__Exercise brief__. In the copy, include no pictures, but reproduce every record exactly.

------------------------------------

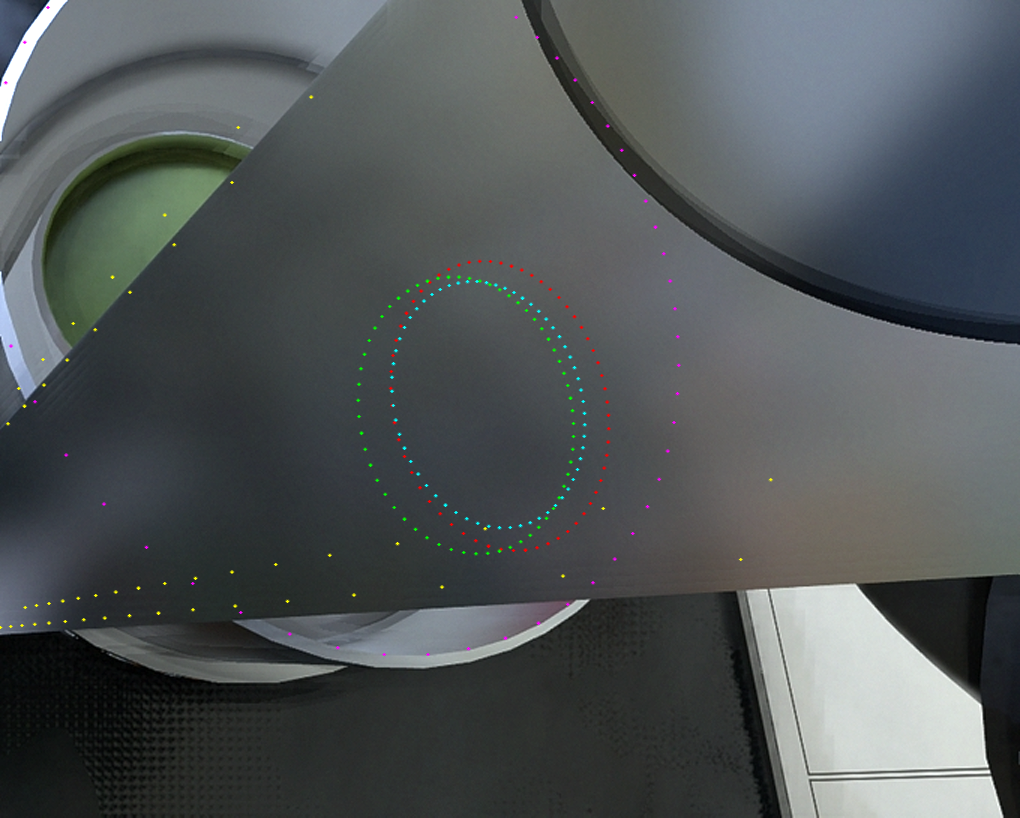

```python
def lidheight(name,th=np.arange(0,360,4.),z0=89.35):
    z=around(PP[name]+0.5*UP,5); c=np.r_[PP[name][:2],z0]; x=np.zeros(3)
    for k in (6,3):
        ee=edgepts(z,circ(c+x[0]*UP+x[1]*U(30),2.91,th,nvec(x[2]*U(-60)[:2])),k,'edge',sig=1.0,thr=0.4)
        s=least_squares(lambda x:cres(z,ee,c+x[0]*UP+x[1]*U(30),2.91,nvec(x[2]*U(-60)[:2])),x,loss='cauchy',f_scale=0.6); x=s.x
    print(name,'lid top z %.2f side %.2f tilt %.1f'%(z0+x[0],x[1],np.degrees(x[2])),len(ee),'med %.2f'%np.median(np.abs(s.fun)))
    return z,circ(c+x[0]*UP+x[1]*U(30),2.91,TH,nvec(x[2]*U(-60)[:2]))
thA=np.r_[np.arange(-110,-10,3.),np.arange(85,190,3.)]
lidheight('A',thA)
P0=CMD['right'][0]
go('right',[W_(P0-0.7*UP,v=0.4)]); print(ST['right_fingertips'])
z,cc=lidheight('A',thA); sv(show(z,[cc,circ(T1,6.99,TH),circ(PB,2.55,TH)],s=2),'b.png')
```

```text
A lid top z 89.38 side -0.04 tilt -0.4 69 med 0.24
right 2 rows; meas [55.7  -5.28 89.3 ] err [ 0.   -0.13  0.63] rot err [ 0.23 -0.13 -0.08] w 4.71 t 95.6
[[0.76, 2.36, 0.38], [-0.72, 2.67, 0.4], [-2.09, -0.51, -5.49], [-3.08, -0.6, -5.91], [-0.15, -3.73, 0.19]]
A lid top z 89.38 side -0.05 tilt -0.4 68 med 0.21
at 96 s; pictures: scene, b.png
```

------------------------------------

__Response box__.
```python
def lidheight(name,th=np.arange(0,360,4.),z0=89.35):
    z=around(PP[name]+0.5*UP,5); c=np.r_[PP[name][:2],z0]; x=np.zeros(3)
    for k in (6,3):
        ee=edgepts(z,circ(c+x[0]*UP+x[1]*U(30),2.91,th,nvec(x[2]*U(-60)[:2])),k,'edge',sig=1.0,thr=0.4)
        s=least_squares(lambda x:cres(z,ee,c+x[0]*UP+x[1]*U(30),2.91,nvec(x[2]*U(-60)[:2])),x,loss='cauchy',f_scale=0.6); x=s.x
    print(name,'lid top z %.2f side %.2f tilt %.1f'%(z0+x[0],x[1],np.degrees(x[2])),len(ee),'med %.2f'%np.median(np.abs(s.fun)))
    return z,circ(c+x[0]*UP+x[1]*U(30),2.91,TH,nvec(x[2]*U(-60)[:2]))
thA=np.r_[np.arange(-110,-10,3.),np.arange(85,190,3.)]
lidheight('A',thA)
P0=CMD['right'][0]
go('right',[W_(P0-0.7*UP,v=0.4)]); print(ST['right_fingertips'])
z,cc=lidheight('A',thA); sv(show(z,[cc,circ(T1,6.99,TH),circ(PB,2.55,TH)],s=2),'b.png')
```

```text
A lid top z 89.38 side -0.04 tilt -0.4 69 med 0.24
right 2 rows; meas [55.7  -5.28 89.3 ] err [ 0.   -0.13  0.63] rot err [ 0.23 -0.13 -0.08] w 4.71 t 95.6
[[0.76, 2.36, 0.38], [-0.72, 2.67, 0.4], [-2.09, -0.51, -5.49], [-3.08, -0.6, -5.91], [-0.15, -3.73, 0.19]]
A lid top z 89.38 side -0.05 tilt -0.4 68 med 0.21
at 96 s; pictures: scene, b.png
```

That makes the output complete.